郝建伟完全明白她的意思,《廊桥遗梦》是他们曾经一起读过争议过的小说,他怎么会忘记那里面的人物和故事呢?那时候他们曾一起感叹。
“我们会和从前一样的。”他把她的手攥在他的手心里对她说。
“我现在好多了,以后你不用操心了,忙你的吧”舒曼说。
“嗯”郝建伟又摸了摸舒曼的头。
他要走了,俯身亲了亲她的额头离开了。
说出这些话,舒曼觉得自己一下子轻松了许多,她想她要好好睡个午觉了。
迷迷糊糊的还没有完全睡熟,她的电话就响了。
“您好,是舒曼吗?”一个浑厚的男声。
“你好,我就是,你是哪位?”舒曼有点紧张,她想要是找李铁要债的应该不会这么客气,可是一个男人找她会有什么事呢?她小心翼翼的问。
“是这样的,您在网上投给我们的简历,我们看过之后给您回复了电子邮件,可是一直没有收到你的答复,不知道你到底意下如何?”那个人说出了打电话的目的。

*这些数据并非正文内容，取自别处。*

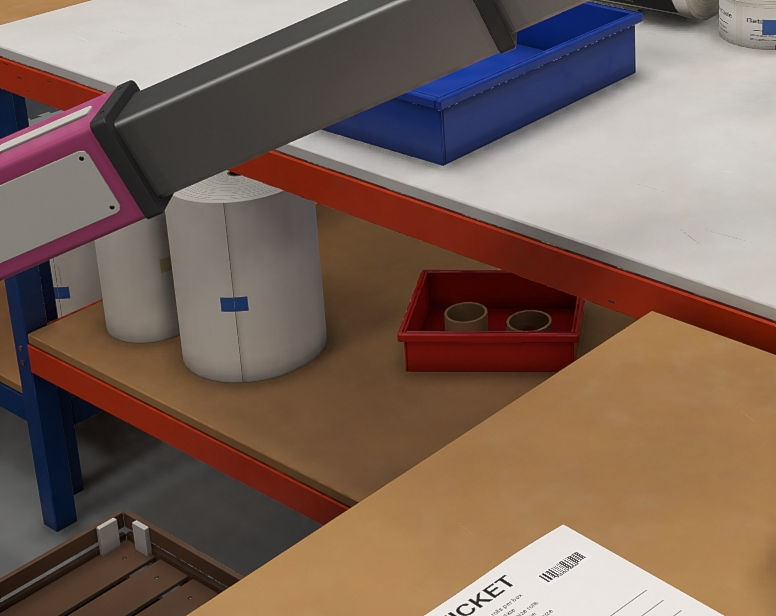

“哦,是这样啊。”舒曼放松了很多。她想到自己已经有半个多月没上过网了。
“我是因为前几天阑尾炎手术一直休息,这段时间没上网没有看到邮件,不好意思啊。”舒曼连忙解释,她本来只想说她生病了没顾上,又担心人家一听她身体不好,不用她了。就随口说是阑尾炎,不碍事的一个小手术而已。
“那就是说你什么情况还不知道呢?”打电话的人问道。
“嗯,不瞒你说,我之前投出过好几份简历的,你们是?”舒曼轻声的问。
“我们是一所特殊的职业技术学校,学生基本都是身体有点缺陷的特教生,你想应聘的职位是办公室文员,我们现在需要的是一位特教老师,主要是生活方面的。我们看过你的资料,感觉你应该适合,马上就是新的一学期了,如果你有这个意向,请尽快来学校面谈,好吗?”
“好的好的,我会尽快的,等我伤口恢复的差不多,我就马上过去。谢谢你了。”舒曼答应了下来。
其实舒曼当初发出的这份简历,是她真正用心思考过的,她从小就知道张海迪,从小就听过很多身残志坚的故事,可她从来没有接触过有身体缺陷的人,她不知道他们内心到底是什么样子?脆弱还是强大?在她感觉自己内心一度不可一击时,她想他们一定会给她很多力量。
第三天,当舒曼可以下楼的时候,她让齐佳开车送她去了那所特教学校。